The 25-year-old mother of two doesn’t believe it’s a practice that Islam mandates, but that it draws her closer to God.

“When you love someone, you want to be more pleasing to them,” she says. “…You want to do anything you can and constantly talk to them and know more about them, and that’s how I feel also with my creator.”

While the number of Muslim women in America who wear the hijab or niqab has never been recorded, some suggest that there was an increase in Muslim women covering after the attacks of Sept. 11, 2001, as many wished to express their identities in the wake of anti-Muslim sentiment.

After the attacks, says Georgetown University Professor Yvonne Haddad, more Muslim women became spokespeople for their religion.

“The women have sort of become the banner of Islam,” said Haddad, co-author of Muslim Women in America: The Challenge of Islamic Identity Today. “The little scarf is saying, ‘I am Muslim, and I have a presence here.’”
Aliya, whose Muslim parents taught her that covering was part of Islam, began wearing the hijab when she was 12. But she says it was her choice.

She says it protected her from focusing intensely on her weight and appearance, as her friends did. At her small all-girls middle and high schools, her peers didn’t give her much trouble about it.

It was also shortly after the attacks on 9/11 and she, too, felt a need to express her identity and combat Muslim stereotypes.

Nadia, on the other hand, did not cover for most of her life. She said she first started wearing the hijab in college after studying Islam more closely and growing closer to her faith.

She added the niqab to her wardrobe after about a year. She says the decision came after a conversation with other Muslim women who covered.

“When I actually got to know them [the women], I understood that they were intelligent people still and they were still full of life and had their own character,” she said. “It didn’t take away from them. But what it added to them, to me, was this increased love for the creator.”

She says that, contrary to the common misconception of Muslim women being forced to cover, her husband, who’d converted to Islam, had nothing to do with her decision. In fact, it came as a surprise to him, though he supported the move.

Bans and backlash

Last month, France’s lower house of parliament passed a ban on wearing any veils that cover the face, including the niqab and burqa—a similar covering that additionally conceals the eyes with a mesh panel—in public.
A short time later, Syria’s minister of higher education issued a ruling outlawing the niqab in universities across the Muslim-majority country.

There have also been bans on the hijab over the years.

Turkey first banned the headscarf in universities and public buildings in the 1980’s, however the law was not strictly enforced until 1997.

In 2004, France banned religious symbols, including the wearing of the hijab, in public primary and secondary schools.

Although the United States is not expected to follow suit, Nadia feels she has already begun to experience the effects of anti-covering sentiment spreading in her home of Lilburn, Georgia.

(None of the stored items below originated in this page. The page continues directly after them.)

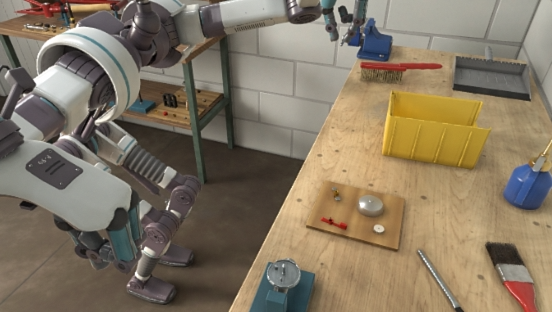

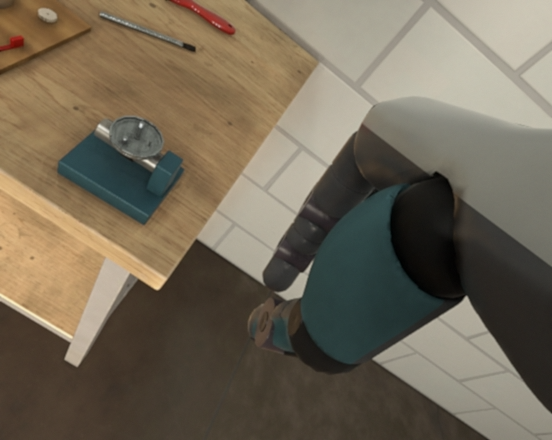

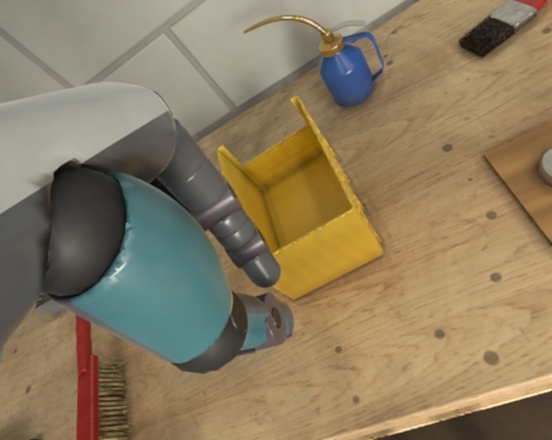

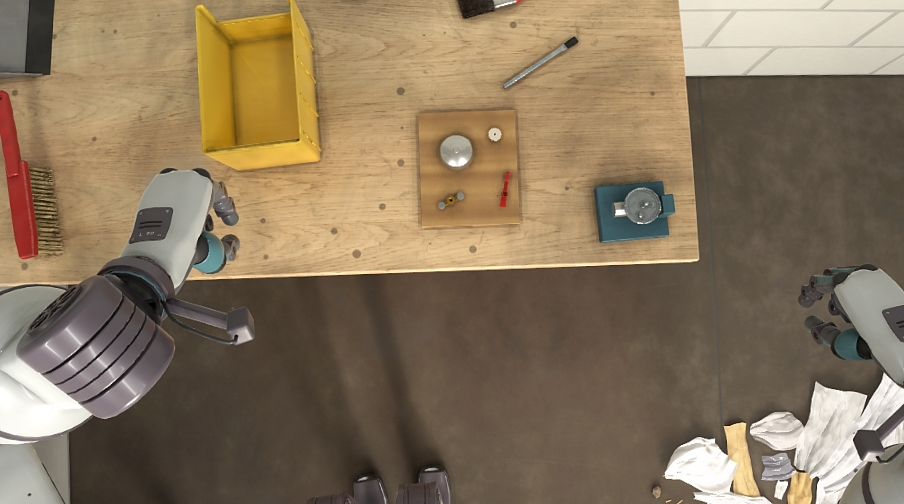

She says she has been denied entry into grocery stores and has been verbally harassed by strangers. Once, when she was at a gas station, she says a man a man pulled off of the road, swerved his truck in front of her pump, and took a close-up picture.

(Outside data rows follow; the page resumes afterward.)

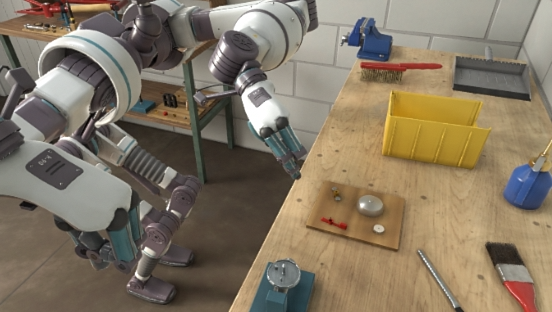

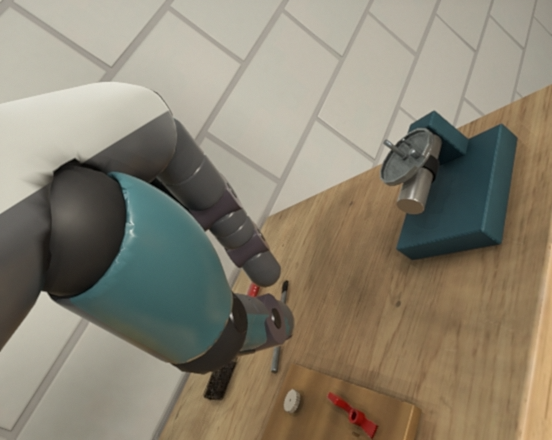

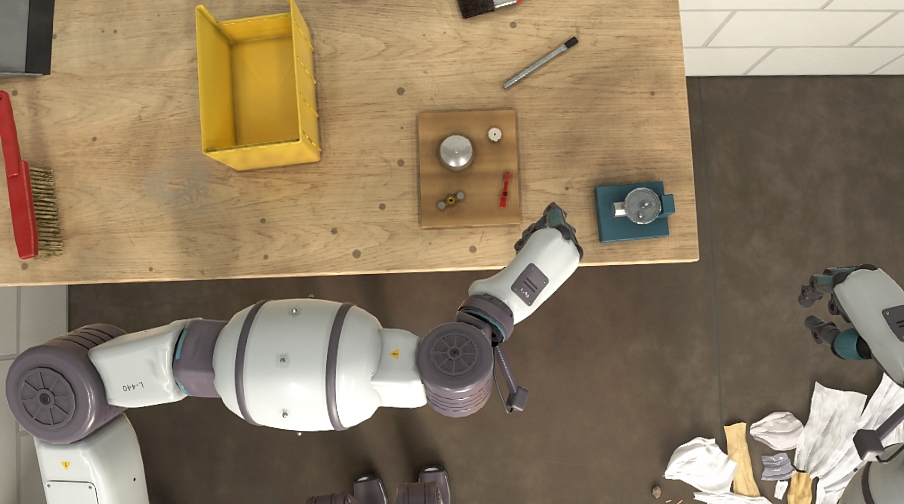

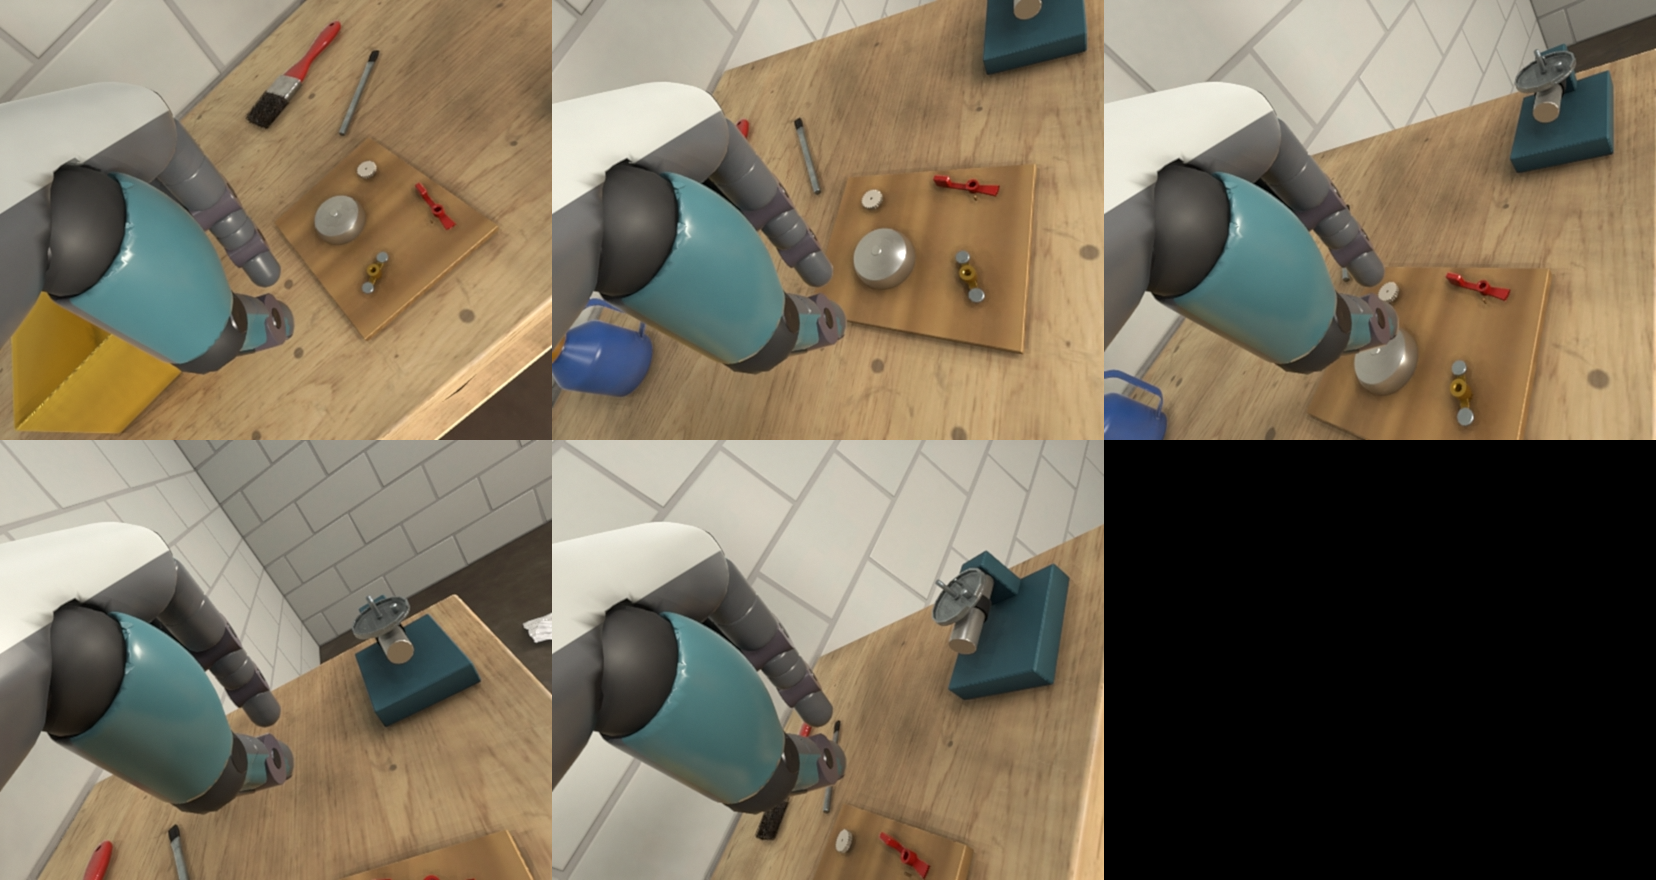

She watched him speed back out of the station and saw a large sign on the side of his vehicle advertising a website called trickledownterrorism.com. “I was so disturbed and I cried, and I couldn’t understand it. I just felt like, why would he do this?” Nadia said.

She often encounters people who tell her that her way of dress is something that Americans don’t do, that she should leave her foreign beliefs behind. As an African-American born and raised in the United States, such statements are often difficult to hear.

“I’ve already told someone in a store, ‘I’m from the nation’s capital, lady. I’m sorry to put it that way but please stop telling me we don’t do that here because I’m from here, and I am here. My family’s raised here, I live here...You might not do it here, but I do it here.’”

While Aliya still experiences frequent stares and often feels misunderstood by the general public, she says that wearing the hijab has also brought positive experiences, including opportunities to explain her religion and answer humorous questions.

“I think the one that always makes me laugh is, ‘Do you shower in that?’ And I always say to that, well, do you shower in your clothes? There’s your answer.”

Once, a young boy at a national park approached her and told her that she looked like the character Padme from Star Wars. She still laughs about that one.


Aliya and Nadia feel that the biggest hardship they face is others’ assumptions about their beliefs.

Both say that the most common misconception about Muslim women is that they are oppressed, and that their religion views them as inferior to men.
For instance, French President Nicolas Sarkozy referred to the burqa as “a sign of subservience… a sign of lowering,” earlier this year.

Nadia disagrees.

“I’ve never seen anybody interview a Muslim woman and ask her if she’s oppressed. Or if she feels oppressed for wearing what she wears, or if she’s oppressed in her home,” said Nadia.

Aliya says that if women are oppressed, it is the fault of people and culture, not Islam.

“There’s a saying by the Prophet Mohammed, peace be upon him, that women are the equal halves of men. And from what I’ve read and studied about Islam, that’s very much how Islam views women,” she added.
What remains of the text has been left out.